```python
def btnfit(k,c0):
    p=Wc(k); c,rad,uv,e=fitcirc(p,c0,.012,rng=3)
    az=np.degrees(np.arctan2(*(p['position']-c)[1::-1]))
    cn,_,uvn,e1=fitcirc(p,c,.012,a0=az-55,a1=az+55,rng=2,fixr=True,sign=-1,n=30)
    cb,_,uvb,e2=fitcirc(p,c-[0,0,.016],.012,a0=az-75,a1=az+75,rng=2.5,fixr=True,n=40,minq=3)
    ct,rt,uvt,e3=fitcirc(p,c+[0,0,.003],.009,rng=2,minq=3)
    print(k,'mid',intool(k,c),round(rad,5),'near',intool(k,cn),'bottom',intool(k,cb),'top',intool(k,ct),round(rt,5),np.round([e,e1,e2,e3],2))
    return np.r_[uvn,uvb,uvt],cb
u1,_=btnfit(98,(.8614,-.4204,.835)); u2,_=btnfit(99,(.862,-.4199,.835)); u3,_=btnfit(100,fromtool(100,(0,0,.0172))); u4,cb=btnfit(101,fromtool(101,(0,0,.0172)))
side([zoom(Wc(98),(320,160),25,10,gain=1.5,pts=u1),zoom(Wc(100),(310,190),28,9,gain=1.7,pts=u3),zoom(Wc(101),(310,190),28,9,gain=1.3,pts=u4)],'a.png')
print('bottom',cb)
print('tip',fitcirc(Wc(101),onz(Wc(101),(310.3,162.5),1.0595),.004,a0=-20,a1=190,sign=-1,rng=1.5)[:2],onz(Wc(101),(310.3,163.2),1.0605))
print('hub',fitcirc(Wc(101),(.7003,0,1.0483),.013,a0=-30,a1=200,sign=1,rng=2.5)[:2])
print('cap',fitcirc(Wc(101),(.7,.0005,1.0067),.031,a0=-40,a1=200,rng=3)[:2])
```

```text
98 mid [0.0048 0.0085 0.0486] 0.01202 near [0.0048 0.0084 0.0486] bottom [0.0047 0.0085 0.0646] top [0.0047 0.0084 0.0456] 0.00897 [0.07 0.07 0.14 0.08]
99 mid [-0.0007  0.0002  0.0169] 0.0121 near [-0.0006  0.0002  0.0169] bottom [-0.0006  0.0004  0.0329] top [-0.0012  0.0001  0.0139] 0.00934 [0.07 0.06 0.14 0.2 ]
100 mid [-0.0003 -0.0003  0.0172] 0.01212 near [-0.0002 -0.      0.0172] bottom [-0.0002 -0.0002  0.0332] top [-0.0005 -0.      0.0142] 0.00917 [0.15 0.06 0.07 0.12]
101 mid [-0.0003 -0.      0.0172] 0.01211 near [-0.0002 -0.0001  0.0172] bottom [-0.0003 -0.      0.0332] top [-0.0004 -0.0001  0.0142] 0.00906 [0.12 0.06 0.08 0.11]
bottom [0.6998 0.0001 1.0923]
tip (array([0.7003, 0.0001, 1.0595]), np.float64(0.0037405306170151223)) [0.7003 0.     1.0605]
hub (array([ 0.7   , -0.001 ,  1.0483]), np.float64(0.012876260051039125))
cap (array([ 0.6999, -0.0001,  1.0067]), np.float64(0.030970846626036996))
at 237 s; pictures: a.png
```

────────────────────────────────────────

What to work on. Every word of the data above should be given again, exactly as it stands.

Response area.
```python
def btnfit(k,c0):
    p=Wc(k); c,rad,uv,e=fitcirc(p,c0,.012,rng=3)
    az=np.degrees(np.arctan2(*(p['position']-c)[1::-1]))
    cn,_,uvn,e1=fitcirc(p,c,.012,a0=az-55,a1=az+55,rng=2,fixr=True,sign=-1,n=30)
    cb,_,uvb,e2=fitcirc(p,c-[0,0,.016],.012,a0=az-75,a1=az+75,rng=2.5,fixr=True,n=40,minq=3)
    ct,rt,uvt,e3=fitcirc(p,c+[0,0,.003],.009,rng=2,minq=3)
    print(k,'mid',intool(k,c),round(rad,5),'near',intool(k,cn),'bottom',intool(k,cb),'top',intool(k,ct),round(rt,5),np.round([e,e1,e2,e3],2))
    return np.r_[uvn,uvb,uvt],cb
u1,_=btnfit(98,(.8614,-.4204,.835)); u2,_=btnfit(99,(.862,-.4199,.835)); u3,_=btnfit(100,fromtool(100,(0,0,.0172))); u4,cb=btnfit(101,fromtool(101,(0,0,.0172)))
side([zoom(Wc(98),(320,160),25,10,gain=1.5,pts=u1),zoom(Wc(100),(310,190),28,9,gain=1.7,pts=u3),zoom(Wc(101),(310,190),28,9,gain=1.3,pts=u4)],'a.png')
print('bottom',cb)
print('tip',fitcirc(Wc(101),onz(Wc(101),(310.3,162.5),1.0595),.004,a0=-20,a1=190,sign=-1,rng=1.5)[:2],onz(Wc(101),(310.3,163.2),1.0605))
print('hub',fitcirc(Wc(101),(.7003,0,1.0483),.013,a0=-30,a1=200,sign=1,rng=2.5)[:2])
print('cap',fitcirc(Wc(101),(.7,.0005,1.0067),.031,a0=-40,a1=200,rng=3)[:2])
```

```text
98 mid [0.0048 0.0085 0.0486] 0.01202 near [0.0048 0.0084 0.0486] bottom [0.0047 0.0085 0.0646] top [0.0047 0.0084 0.0456] 0.00897 [0.07 0.07 0.14 0.08]
99 mid [-0.0007  0.0002  0.0169] 0.0121 near [-0.0006  0.0002  0.0169] bottom [-0.0006  0.0004  0.0329] top [-0.0012  0.0001  0.0139] 0.00934 [0.07 0.06 0.14 0.2 ]
100 mid [-0.0003 -0.0003  0.0172] 0.01212 near [-0.0002 -0.      0.0172] bottom [-0.0002 -0.0002  0.0332] top [-0.0005 -0.      0.0142] 0.00917 [0.15 0.06 0.07 0.12]
101 mid [-0.0003 -0.      0.0172] 0.01211 near [-0.0002 -0.0001  0.0172] bottom [-0.0003 -0.      0.0332] top [-0.0004 -0.0001  0.0142] 0.00906 [0.12 0.06 0.08 0.11]
bottom [0.6998 0.0001 1.0923]
tip (array([0.7003, 0.0001, 1.0595]), np.float64(0.0037405306170151223)) [0.7003 0.     1.0605]
hub (array([ 0.7   , -0.001 ,  1.0483]), np.float64(0.012876260051039125))
cap (array([ 0.6999, -0.0001,  1.0067]), np.float64(0.030970846626036996))
at 237 s; pictures: a.png
```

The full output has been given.